Tooele Transcript Bulletin – News in Tooele, Utah

March 31, 2016
School gets $10K cleanup after mercury is released by students

The Tooele Transcript Bulletin has published Tooele County news since 1894. Here is a flashback of local front-page news from 25, 50, 75 and 100 years ago that occurred either during the fifth week of March or first week of April — depending on whether the year was a leap year.

April 2 and 4, 1991

Grantsville Middle School received a $10,000 hazardous waste material cleanup after an incident at Career Day spread mercury through the school. The student explained his grandfather was a gold miner and was selling plastic bags containing mercury to other students. Health department officials said the short-term exposure should not have any long-term effects on students.
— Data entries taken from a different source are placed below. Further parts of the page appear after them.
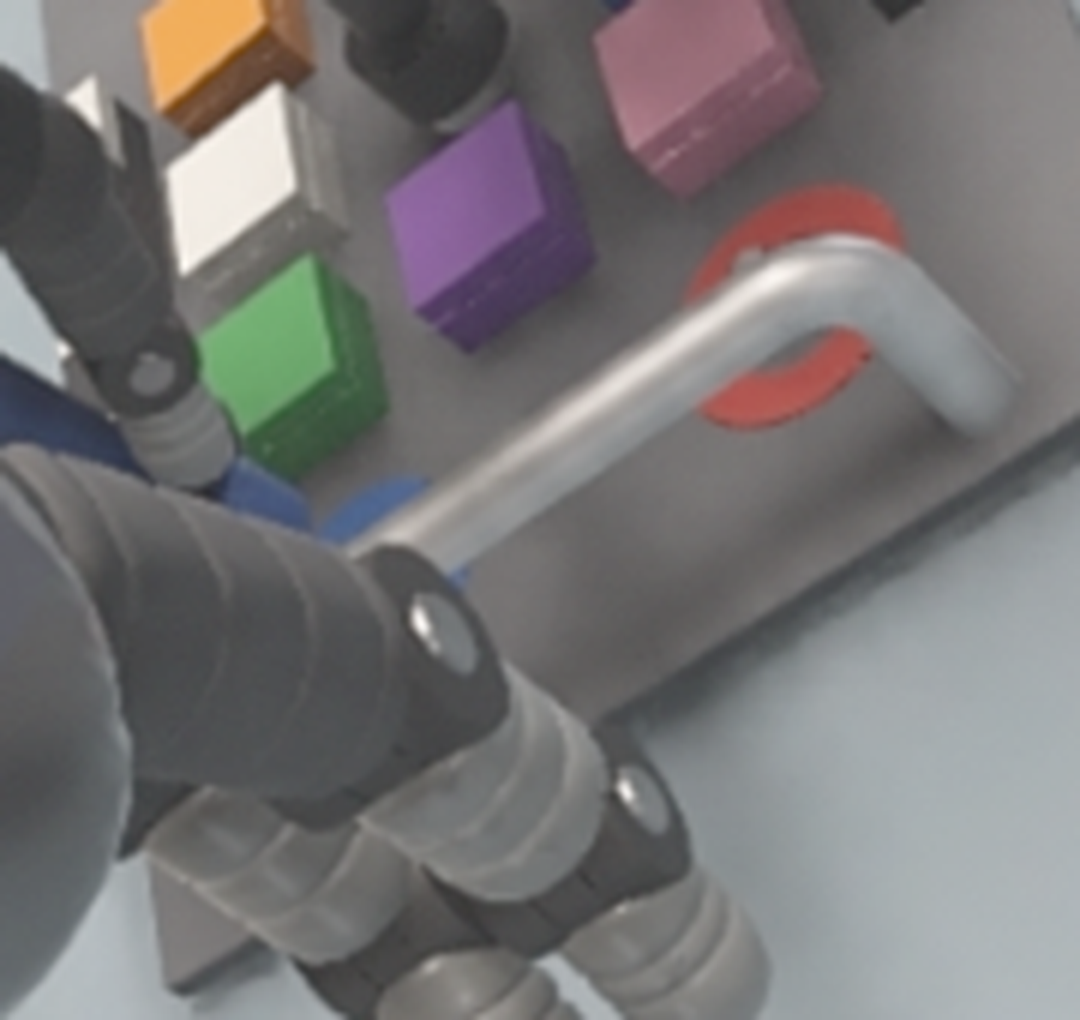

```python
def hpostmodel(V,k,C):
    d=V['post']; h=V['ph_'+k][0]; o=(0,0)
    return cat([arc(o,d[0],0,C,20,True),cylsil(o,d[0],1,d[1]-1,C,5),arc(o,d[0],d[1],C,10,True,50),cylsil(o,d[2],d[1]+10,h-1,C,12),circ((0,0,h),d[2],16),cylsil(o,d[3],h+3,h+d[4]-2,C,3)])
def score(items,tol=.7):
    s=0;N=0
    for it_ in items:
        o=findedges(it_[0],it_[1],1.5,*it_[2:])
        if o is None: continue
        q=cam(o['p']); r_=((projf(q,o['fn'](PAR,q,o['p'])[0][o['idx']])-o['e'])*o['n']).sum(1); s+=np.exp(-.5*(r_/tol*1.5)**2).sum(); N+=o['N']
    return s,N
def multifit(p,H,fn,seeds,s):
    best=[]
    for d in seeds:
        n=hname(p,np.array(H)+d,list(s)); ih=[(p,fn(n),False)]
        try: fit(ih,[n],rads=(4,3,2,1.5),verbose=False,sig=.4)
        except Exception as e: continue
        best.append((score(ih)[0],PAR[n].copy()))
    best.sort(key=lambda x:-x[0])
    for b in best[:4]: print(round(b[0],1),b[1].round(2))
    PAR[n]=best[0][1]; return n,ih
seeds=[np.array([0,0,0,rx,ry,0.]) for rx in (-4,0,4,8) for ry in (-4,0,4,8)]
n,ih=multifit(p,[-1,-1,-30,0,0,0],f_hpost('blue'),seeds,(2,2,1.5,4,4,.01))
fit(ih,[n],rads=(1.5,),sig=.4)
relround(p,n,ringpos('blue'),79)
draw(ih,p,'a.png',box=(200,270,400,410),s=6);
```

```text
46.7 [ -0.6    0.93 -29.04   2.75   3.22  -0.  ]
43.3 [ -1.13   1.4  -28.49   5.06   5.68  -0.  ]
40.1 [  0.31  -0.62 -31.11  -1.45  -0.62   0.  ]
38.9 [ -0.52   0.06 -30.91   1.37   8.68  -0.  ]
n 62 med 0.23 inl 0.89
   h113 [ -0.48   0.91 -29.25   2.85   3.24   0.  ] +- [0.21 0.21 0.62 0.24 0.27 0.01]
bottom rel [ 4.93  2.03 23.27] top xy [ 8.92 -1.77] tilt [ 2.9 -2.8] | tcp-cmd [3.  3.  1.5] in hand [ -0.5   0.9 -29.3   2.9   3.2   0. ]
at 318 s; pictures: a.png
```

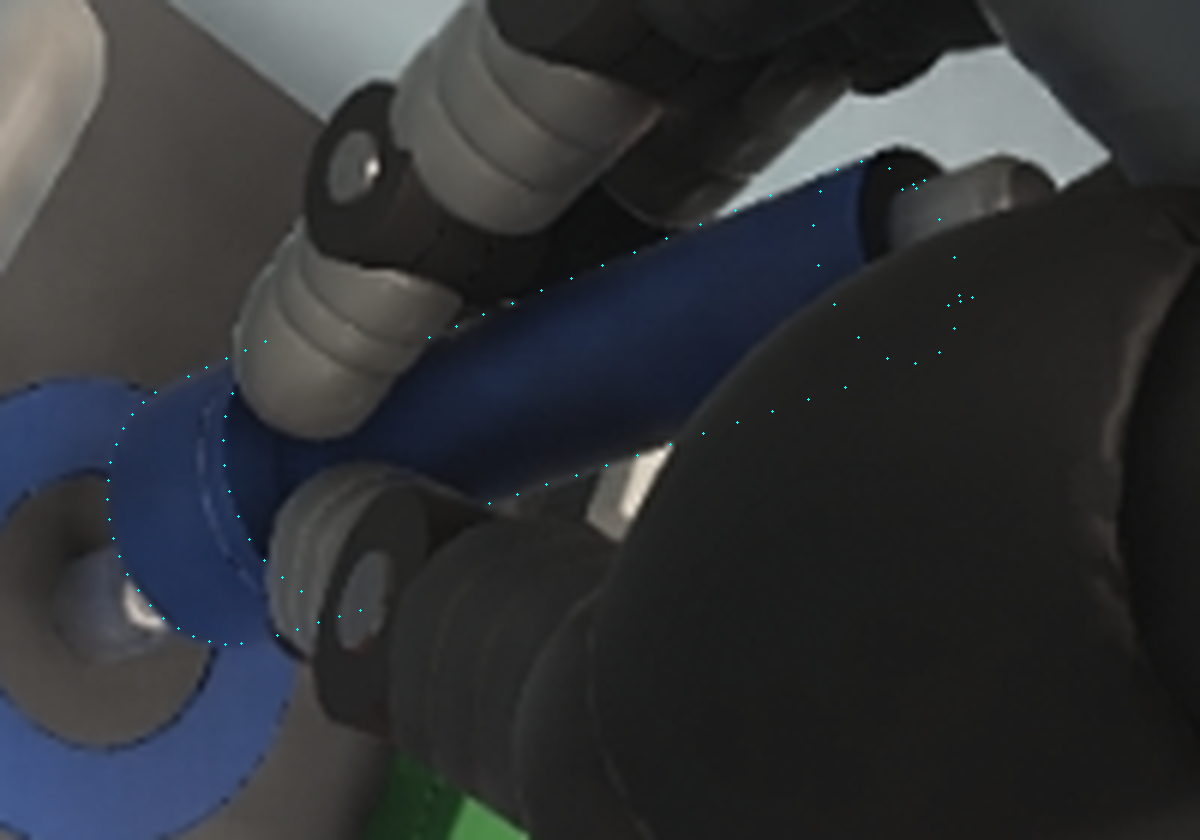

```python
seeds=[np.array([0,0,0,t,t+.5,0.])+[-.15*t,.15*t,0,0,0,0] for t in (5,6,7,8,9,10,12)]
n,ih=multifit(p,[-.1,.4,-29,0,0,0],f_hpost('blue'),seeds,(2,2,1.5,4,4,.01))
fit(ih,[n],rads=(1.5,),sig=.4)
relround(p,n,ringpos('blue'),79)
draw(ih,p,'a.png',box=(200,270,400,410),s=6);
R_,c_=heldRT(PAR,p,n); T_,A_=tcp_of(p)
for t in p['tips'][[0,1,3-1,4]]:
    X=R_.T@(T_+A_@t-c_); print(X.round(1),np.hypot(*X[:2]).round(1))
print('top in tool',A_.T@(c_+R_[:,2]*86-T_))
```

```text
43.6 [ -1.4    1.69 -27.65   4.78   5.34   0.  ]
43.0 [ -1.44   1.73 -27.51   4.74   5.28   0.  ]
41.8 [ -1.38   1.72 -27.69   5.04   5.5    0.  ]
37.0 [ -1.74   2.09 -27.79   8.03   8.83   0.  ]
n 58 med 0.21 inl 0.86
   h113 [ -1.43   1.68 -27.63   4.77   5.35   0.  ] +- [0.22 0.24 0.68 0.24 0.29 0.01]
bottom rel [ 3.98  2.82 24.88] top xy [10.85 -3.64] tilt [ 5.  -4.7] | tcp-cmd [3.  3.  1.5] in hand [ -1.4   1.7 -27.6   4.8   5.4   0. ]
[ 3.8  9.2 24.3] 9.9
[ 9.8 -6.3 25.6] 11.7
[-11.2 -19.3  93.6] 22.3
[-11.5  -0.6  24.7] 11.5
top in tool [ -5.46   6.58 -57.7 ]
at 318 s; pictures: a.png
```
The local board of education also approved a study to determine the future of Central Elementary, which at the time was the oldest operating school in Tooele County.

March 29 and April 1, 1966

The Middle Canyon Irrigation Company drilled two successful wells near Left-Hand Fork of Middle Canyon after digging approximately 69 feet down.

Meanwhile, a statistical report of 1965 recently released by the Utah State Auditor’s Office showed Tooele County was the second-largest county in the state in land area and eighth largest in population, as well as the seventh-lowest in taxes levied per capita. The Tooele City Council also appointed Glenn C. Martin and Alice Harvey as city treasurer and recorder, respectively.

April 1 and 4, 1941

The Transcript Bulletin published an old photo of the Tooele Band on the front page. The photo was taken before the year 1900. Pictured band members included: Sol Isgreen, Nels Johnson, Sam Johnson, A.J. McCulstion, John Shields, Robert McLaws, George Shields, James Gollaher, Herbert Vowles, Arthur Vowles, James Kirk and Richard Henwood.

Tooele County was also featured in the recently published tour book “Utah, a Guide to the State,” which was compiled by the Writer’s Program of the Works’ Progress Administration.

March 31, 1916

The front page was covered in short stories, fables and words of advice. One paragraph read: “Springs are little things, but they are sources of large streams; a helm is a little thing, but it governs the course of a ship; a bridal bit is a little thing, but see its use and power; nails and pegs are little things, but they hold buildings together; a word, a look, a frown — all are little things, but powerful for good or for evil. Then just think of this, and mind the little things.”

This report was compiled by Jessica Henrie.